Ce dont il s’agit, c’est en fait de se servir de l’islam pour mieux justifier d’imposer un retour de l’Eglise catholique dans les affaires de la cité et dans un contexte de concurrence entre les religions d’amener malgré eux, les Français à choisir un camp. Et plus l’islam aura fait preuve d’excès comme on l’y encourage par le laxisme actuel, et plus il sera l’objet alors de tous les rejets, avec une extrême-droite qui ne dort que d’un œil face à ces apprentis sorciers qui veulent en finir avec la laïcité.

Monsieur Sarkozy met ici en œuvre une nouvelle psychologie de la soumission, en tant qu’elle est obtenue non par la contrainte mais par des choix qui paraissent libres en s’imposant indirectement d’eux-mêmes par le fait de se réduire, en ramenant la laïcité à un choix entre des religions tout en martelant la prégnance de nos supposées racines chrétiennes. C’est la nouvelle idéologie totalitaire, celle de la grande bourgeoisie affairiste et conservatrice, qui ne jure que par l’Occident chrétien, à l’image d’un Georges Bush et de ses guerres préventives en terre d’islam.

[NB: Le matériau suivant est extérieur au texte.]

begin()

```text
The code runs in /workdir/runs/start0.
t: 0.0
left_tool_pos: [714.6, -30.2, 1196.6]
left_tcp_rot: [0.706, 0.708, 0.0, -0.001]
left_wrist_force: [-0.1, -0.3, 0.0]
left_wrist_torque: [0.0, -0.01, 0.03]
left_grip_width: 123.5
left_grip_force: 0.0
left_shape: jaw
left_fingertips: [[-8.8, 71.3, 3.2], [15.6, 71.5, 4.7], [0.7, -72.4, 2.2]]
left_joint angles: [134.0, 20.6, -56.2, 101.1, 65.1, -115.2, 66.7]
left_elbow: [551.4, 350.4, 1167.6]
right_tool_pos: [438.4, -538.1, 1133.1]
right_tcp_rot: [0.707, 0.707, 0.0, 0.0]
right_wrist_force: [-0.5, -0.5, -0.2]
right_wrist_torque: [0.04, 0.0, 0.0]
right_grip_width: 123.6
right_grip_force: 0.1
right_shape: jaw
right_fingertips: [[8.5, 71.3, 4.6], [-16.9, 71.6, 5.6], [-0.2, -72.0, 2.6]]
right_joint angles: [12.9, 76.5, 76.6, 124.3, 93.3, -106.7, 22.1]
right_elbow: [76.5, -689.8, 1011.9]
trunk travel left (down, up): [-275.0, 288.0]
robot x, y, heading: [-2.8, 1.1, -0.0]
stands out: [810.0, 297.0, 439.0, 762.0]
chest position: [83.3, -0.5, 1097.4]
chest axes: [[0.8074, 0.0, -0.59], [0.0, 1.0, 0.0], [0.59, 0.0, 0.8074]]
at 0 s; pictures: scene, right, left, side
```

Une nouvelle mission historique de la religion au service de l’ordre injuste : un retour de la barbarie

De la France à l’Europe mais aussi aux Etats-Unis, il est question de redonner à la religion chrétienne une place dominante dans un monde où elle doit jouer le rôle d’opium des peuples, dans ce lien indéfectible entre religion et capitalisme auquel elle donne sa bonne conscience en même temps qu’elle en autorise les excès.

Il s’agit ici d’une véritable entreprise idéologique dans le cadre de la mise en œuvre d’une action de psychologie collective visant, par la livraison de l’espace public aux religions, à garantir la pérennité d’un système injuste. Seule la laïcité qui porte au-dessus des religions le bien commun, l’intérêt général, leur permet de vivre ensemble en bonne intelligence parce que leur interdisant l’accès au politique et les protégeant par là-même, de l’hégémonie d’une sur les autres.

Suivre Monsieur Sarkozy et Benoît XVI dans la voie des affirmations religieuses identitaires, ce serait s’engager vers le retour des guerres de religions, la fin de la liberté de conscience et de la démocratie, vers une nouvelle barbarie. En fait de racines chrétiennes, notre société tient son essence des apports sans commune mesure de la cité grecque à l’histoire, de l’invention du politique à la démocratie, de la nation comme terre commune des citoyens sous le siècle de Périclès à la justice collective en lieu et place de la justice arbitraire d’un seul. Voilà ce qui est à la source de l’identité européenne.

La laïcité a ouvert un chemin nouveau aux hommes, dans l’histoire de leur émancipation. Elle est radicalement aujourd’hui l’enjeu vital autour duquel l’avenir de nos libertés et du droit politique à choisir notre destinée se décide.